Dabei hatte sich Borrell immerhin mehr zurückgehalten als US-Außenminister Antony Blinken. Dieser verkündete am 1. August, es sei den Vereinigten Staaten klar, „dass Edmundo González Urrutia bei Venezuelas Präsidentschaftswahlen am 28. Juli die meisten Stimmen gewonnen hat“. Auf welcher Grundlage man zu dieser Überzeugung gekommen ist, teilte Blinken leider nicht mit. Wenn Washington es so will, dann hat es halt so zu sein. Allerdings haben sich die Zeiten geändert – mit seiner Sichtweise konnte sich Blinken nicht einmal mehr in der Organisation Amerikanischer Staaten (OAS) durchsetzen, die jahrzehntelang als „US-Kolonialministerium“ bekannt gewesen war. Eine Resolution, in der Venezuelas Wahlbehörde zur sofortigen Veröffentlichung der Wahlergebnisse aufgefordert werden sollte, fand am 1. August auch nach fünfstündiger Debatte unter den Delegationen der Mitgliedsstaaten keine Mehrheit. Das düpierte ganz nebenbei einmal mehr OAS-Generalsekretär Luis Almagro, der am Tag zuvor Venezuelas Staatschef Nicolás Maduro aufgefordert hatte, „seine Niederlage anzuerkennen“.
Am 2. August veröffentlichte der Nationale Wahlrat (CNE) Venezuelas ein zweites Bulletin mit den Ergebnissen der Präsidentschaftswahl. Auf der Grundlage eines Auszählungsstandes von 96,87 Prozent aller Urnen habe Maduro mit knapp über 6,4 Millionen Stimmen 51,95 Prozent erhalten, González Urrutia lang demnach um mehr als eine Million Stimmen hinter Maduro und kam auf 43,18 Prozent. Alle anderen Kandidaten kamen auf jeweils weniger als ein Prozent der Stimmen.

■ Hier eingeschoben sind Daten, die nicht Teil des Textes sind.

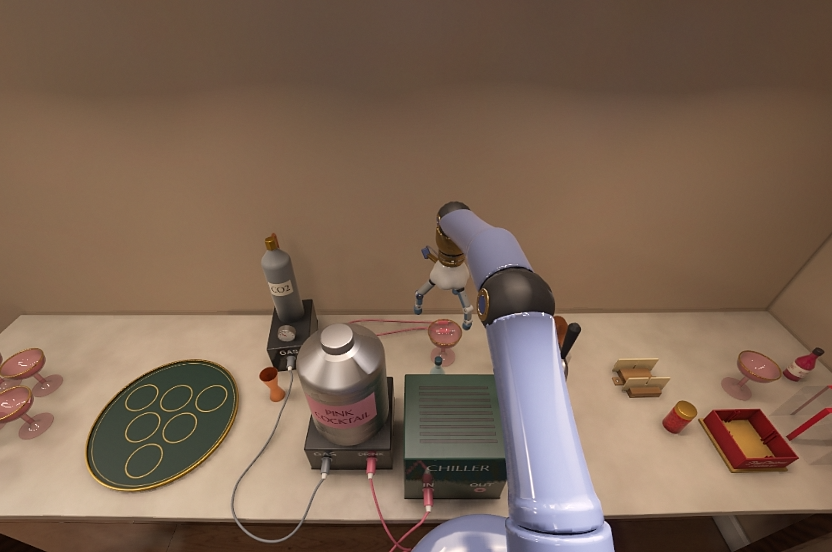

Nach wie vor fehlt aber die vom CNE bereits am Abend der Wahl angekündigte Veröffentlichung der Einzelergebnisse aus allen Stimmlokalen. Eine offizielle Begründung dafür gibt es bislang nicht, in den staatlichen Medien Venezuelas werden Hackerangriffe auf die elektronische Infrastruktur für die Verzögerungen verantwortlich gemacht. Die Internetseite des CNE ist seit Wochen zumindest vom Ausland aus nicht zu erreichen, auch der Zugriff aus Venezuela ist wohl nur unregelmäßig möglich. CNE-Präsident Elvis Amoros hatte Maduro bereits am Tag nach der Wahl offiziell zum Sieger erklärt, obwohl zu diesem Zeitpunkt erst ein Zwischenergebnis von 80 Prozent der Stimmen veröffentlicht worden war. Am 31. Juli hatte Maduro den Obersten Gerichtshof um eine Überprüfung des gesamten Wahlvorgangs gebeten. Die obersten Richter bestellten daraufhin alle Kandidaten zu einer Anhörung ein, der González Urrutia allerdings als einziger fernblieb.

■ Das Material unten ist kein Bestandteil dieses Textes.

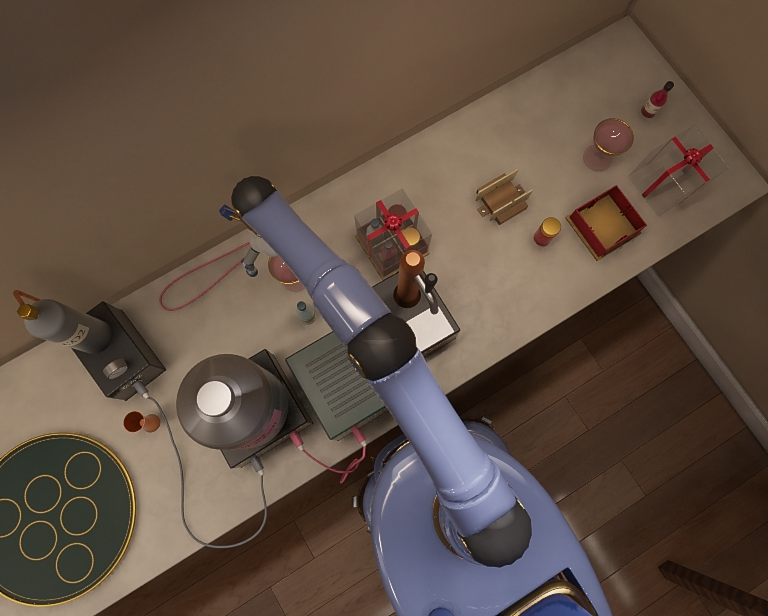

Urrutia fehlte auch, als die Opposition am vergangenen Wochenende zu Großdemonstrationen gegen den angeblichen Wahlbetrug aufrief. Stattdessen trat Maria Corina Machado auf, die als eigentliche Oppositionsführerin gilt und in der Vergangenheit unter anderem eine militärische Invasion der USA in Venezuela gefordert hatte. Auch wenn sich die internationalen Medien bemühten, den Protest hochzuschreiben, blieb das Echo auf die Aufrufe der Regierungsgegner geringer als erwartet. Selbst die Tageszeitung „El Nacional“ schrieb nur von „Hunderten“ Menschen, die die Avenida Las Mercedes im Mittelschichtsbezirk Baruta „gefüllt“ hätten. Derweil demonstrierten tausende Regierungsanhänger auf der Avenida Bolívar im Zentrum der Hauptstadt für Frieden und gegen den „cyberfaschistischen Putsch“ der Reaktion. Die in den Tagen nach der Wahl aus vielen Städten gemeldeten Ausschreitungen, die mehrere Menschenleben gefordert hatten, gingen in der Zwischenzeit offenbar zurück, Venezuela ist weitgehend stabil und ruhig.
Mindestens 43 Länder der Welt haben das Wahlergebnis in Venezuela inzwischen offiziell akzeptiert und Maduro Glückwünsche geschickt, wie die staatliche Nachrichtenagentur AVN unter Berufung auf Außenminister Yván Gil meldete. Zu diesen gehören neben den engsten Verbündeten in der Region wie Kuba, Bolivien und Nicaragua auch Russland, China, Serbien, Palästina, die Westsahara, Vietnam und Indonesien.